Valerica was already moving into the other room. A set of bunkbeds stood against the wall beside the small crib Valerica had built almost a year ago. She knew it was empty the second she stepped into the room, but she tore through the blankets anyway. She ripped apart the lower bunk, then dropped to the dirt floor to check beneath the bed. There was no sign of her daughter.

Bill stared at the empty crib. “I didn’t doze off. My word on it. I tucked her in, safe as-”

“Get out.”

His eyes shone, but he blinked back the tears. “Don’t be like that, Aunt V. I can help you search. Little Alina can’t have gone far. The pup can barely crawl.”

Valerica grabbed him. One hand twisted his collar, the other seized the seat of his pants. She dragged him from the cabin and set him down hard, facing the town below.

“You can help by going to church and praying for Alina.”

Bill scowled, his face red. “You don’t have to-”

“Now.” Perhaps a bit of power slipped into her words. Or maybe fear alone compelled him. Bill fled without another word.

“Forgive me,” she whispered. Slowly, her anger turned inward, where it belonged.

Father Fanshaw had refused to allow Valerica into his church, ever since he learned of her relationship with Elizabeth. But he wouldn’t refuse a frightened boy, and the church was the one place Bill should be safe.

Valerica closed her eyes. She should have known. With all of the commotion after Jim’s accident, who would have noticed a lone figure making his way through the camp?

She had known. She had simply refused to see.

“Watch over her, Elizabeth,” she whispered. “I swear to you I’ll save her. Keep our daughter safe until I can find her.”

It was a year and a half since Valerica had taken Bill’s mother into the desert. Elizabeth hadn’t understand at first, thinking it nothing more than a fancy picnic. There were so few chances to be alone, away from the gossip.
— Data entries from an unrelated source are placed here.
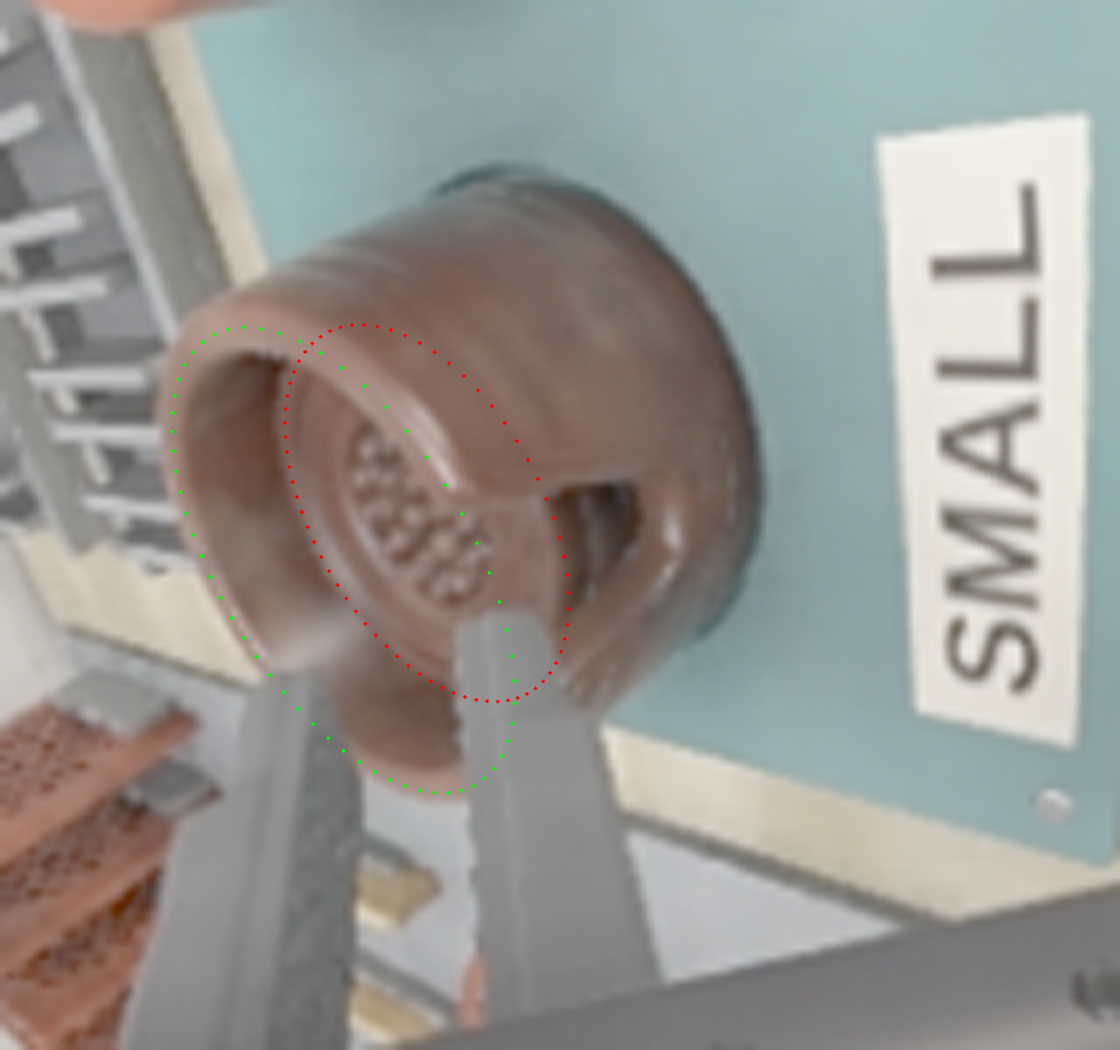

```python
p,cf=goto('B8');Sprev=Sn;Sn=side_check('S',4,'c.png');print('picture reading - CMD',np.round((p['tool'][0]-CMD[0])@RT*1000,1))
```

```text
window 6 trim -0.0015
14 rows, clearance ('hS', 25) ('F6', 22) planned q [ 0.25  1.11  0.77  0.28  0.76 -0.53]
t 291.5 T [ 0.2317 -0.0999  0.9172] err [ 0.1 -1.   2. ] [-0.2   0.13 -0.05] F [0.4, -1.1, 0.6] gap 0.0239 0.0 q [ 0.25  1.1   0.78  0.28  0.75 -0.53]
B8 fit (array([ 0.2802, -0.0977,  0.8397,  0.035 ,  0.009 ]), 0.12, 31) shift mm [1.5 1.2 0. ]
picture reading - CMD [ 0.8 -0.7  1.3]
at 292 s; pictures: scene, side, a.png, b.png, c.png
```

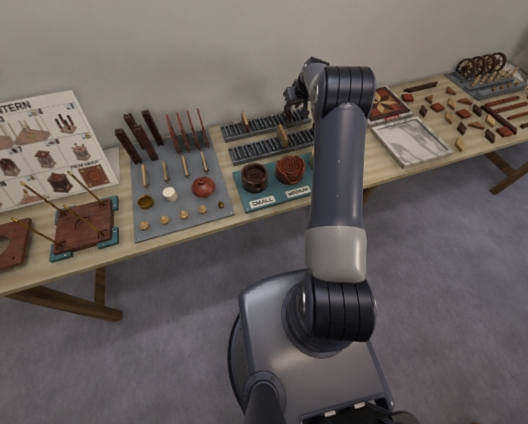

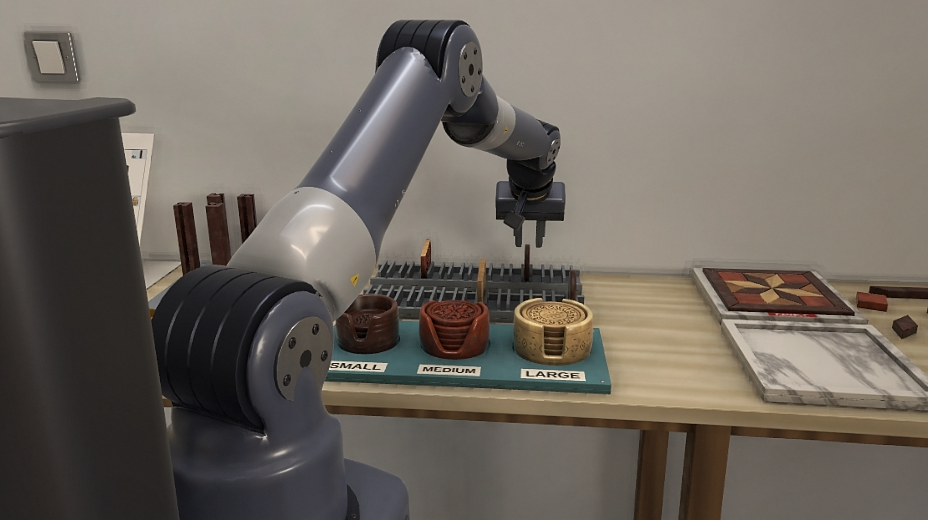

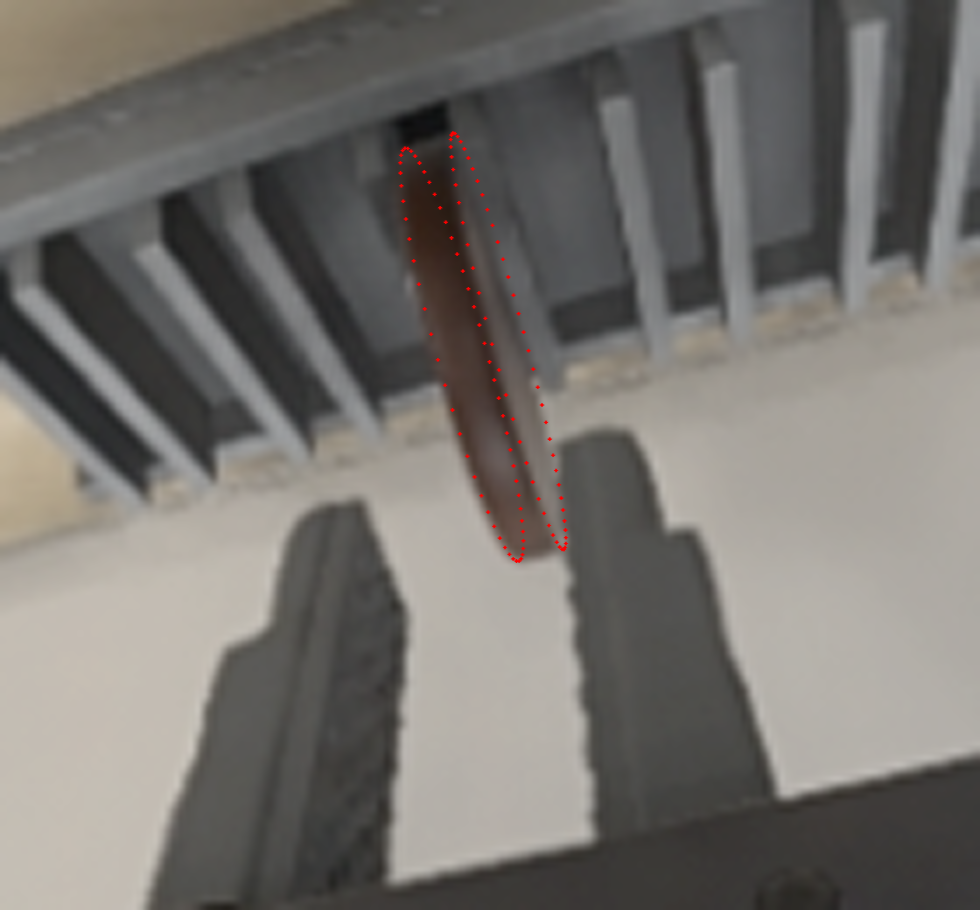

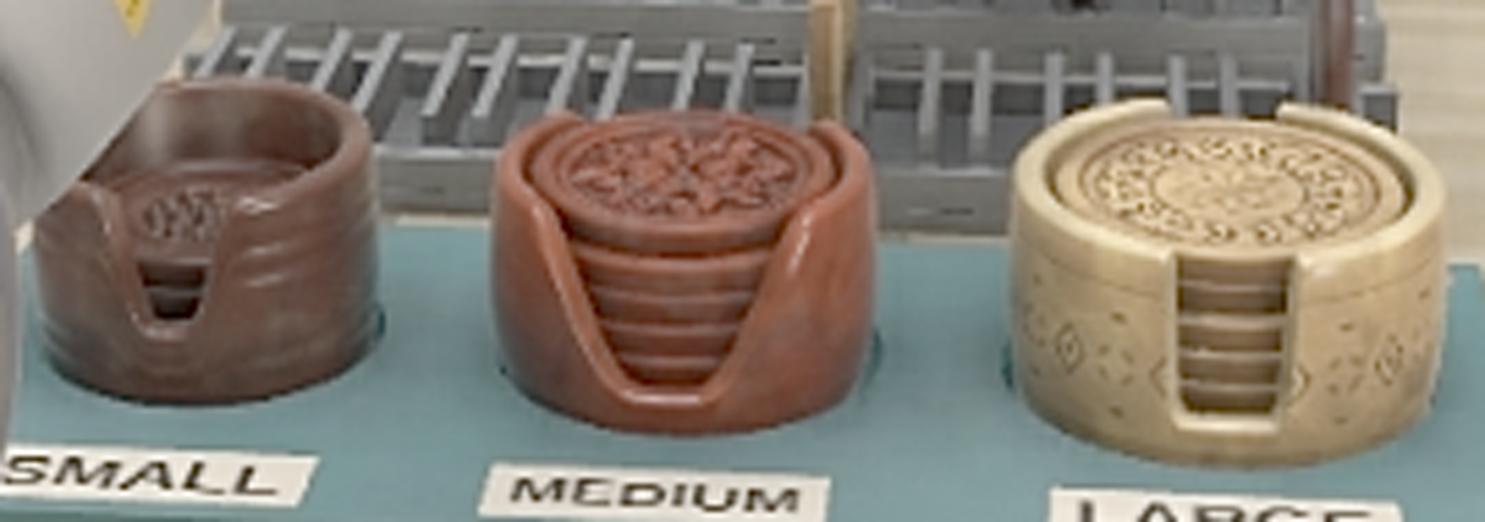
But this morning Bill was in church, and the mine was shut down for Sunday worship.

The two women were a sight. Valerica was still caked with dust and sweat from yesterday’s work. Her loose miner’s overalls hid a muscular body, and her black hair was tucked into a blue cap. By contrast, Elizabeth Bemis was a proper lady. She wore a black silk hairnet with beads and blue ribbons dangling down her neck. Despite the heat, she refused to remove her bonnet, nor would she soak it down with water from the canteen, as Valerica had done with her cap.

“Where are we going?” Elizabeth asked, taking Valerica’s hand in hers and swinging them like a child.
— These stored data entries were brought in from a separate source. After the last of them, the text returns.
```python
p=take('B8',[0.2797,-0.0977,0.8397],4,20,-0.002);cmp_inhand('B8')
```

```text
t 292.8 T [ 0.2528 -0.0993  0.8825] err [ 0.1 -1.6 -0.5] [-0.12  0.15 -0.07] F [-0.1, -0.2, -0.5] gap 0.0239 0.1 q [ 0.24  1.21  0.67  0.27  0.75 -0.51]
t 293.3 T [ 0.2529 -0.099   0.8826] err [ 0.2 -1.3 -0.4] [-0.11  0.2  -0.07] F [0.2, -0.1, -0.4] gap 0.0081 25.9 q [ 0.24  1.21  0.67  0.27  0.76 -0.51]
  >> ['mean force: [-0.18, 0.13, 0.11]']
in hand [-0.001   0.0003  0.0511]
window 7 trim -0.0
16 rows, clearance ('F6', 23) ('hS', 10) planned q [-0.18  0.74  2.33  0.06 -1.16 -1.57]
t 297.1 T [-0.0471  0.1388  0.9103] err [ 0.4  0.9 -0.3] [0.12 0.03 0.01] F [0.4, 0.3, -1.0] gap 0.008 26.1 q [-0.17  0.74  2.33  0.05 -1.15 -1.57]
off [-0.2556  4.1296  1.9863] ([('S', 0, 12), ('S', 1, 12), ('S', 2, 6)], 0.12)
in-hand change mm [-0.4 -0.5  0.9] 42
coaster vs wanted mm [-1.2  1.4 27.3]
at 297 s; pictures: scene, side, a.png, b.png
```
“There.” Valerica pointed. The blood spell she had traced on the cracked boulder was gone, washed away by the elements, but the power remained. Trapped by the magic, a coyote whimpered at the base of the boulder. The animal favored her back left paw as she paced, and her ribs were clearly visible against the dirty gray fur. Even without Valerica’s spell, she would have died within a few days.

Valerica pulled out a razor she had borrowed from Elizabeth ’s cabin. She opened the blade and nicked her palm, then extended her hand so the blood dripped onto the coyote.

The coyote’s legs collapsed. Her tongue lolled from the side of her mouth as she struggled to raise her head.

“What are you doing?” Elizabeth asked.

“Did you mean it?” Valerica tightened her fist, squeezing more blood into the dirt. “What we talked about last week, after Bill’s birthday?”